4. Breathing or pranayamas and emotions. This mind of ours and the emotions that we experience are closely linked to the prana, or life force. When our prana fluctuates, our mind goes on an emotional roller coaster. When your prana is low, you are likely to feel negative emotions like sadness, anger, heaviness, regret, and overall negativity. When your prana is high, you experience positive emotions like joy, enthusiasm, and happiness.

Pranayama: Prana is the universal life force and ‘Ayama’ signifies regulation or extension or dimension. Pranayamas or breathing techniques are one of the most effective ways to prepare your body and mind for deeper meditation.
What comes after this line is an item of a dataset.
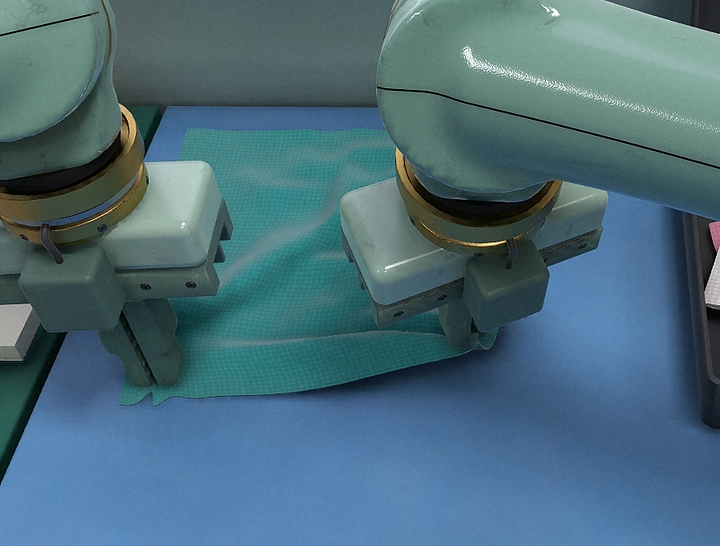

Ancient seers devised specific ways to regulate the breath for specific effects in the form of pranayamas. For example, if you cannot stop overthinking, try the Bhramari technique. If you are lacking in energy, a few rounds of bhastrika should do the trick.

Read more about pranayamas and how to do them here.

5. SKY breath. After practicing the pranayamas, you can settle down for meditation. If you want to learn a powerful way to handle the anxious mind, consider the Sudarshan Kriya Yoga breathing technique. It silences the mind and gives you a glimpse of an ocean of peace within you. Thereafter, for a few minutes meditation almost effortlessly happens.

6. Bring attention to the body. Become aware of the whole body, the whole breath, and even the area around the body. Feel the sensations of the body. You can try a body scan and bring awareness to each of the body parts. The idea is that just by focusing on the body, your mind automatically relaxes and your mind calms as you concentrate on the body.

7. Be kind to any anxious thoughts. Mindful.org tells us, “As we’re feeling into this body and mind, we may at times continue to experience some anxious thoughts, worries, fears, and there are times when we can use the practice of mindfulness, of inquiry, of investigating to discover potentially the underlying causes of our fears. If it appears that even after practicing the body scan and mindful breathing that we’re persisting with some anxious feelings, bringing attention to those feelings themselves now to acknowledge what’s being felt, feeling into the fear.”

Just keeping these few things in mind can help you move further along in your meditation journey. But at the end of the day, it is important to be kind to yourself on days when meditation seems like a failed endeavor. Remember it is not a ‘doing’ but meditation is a happening. Let it take its own time.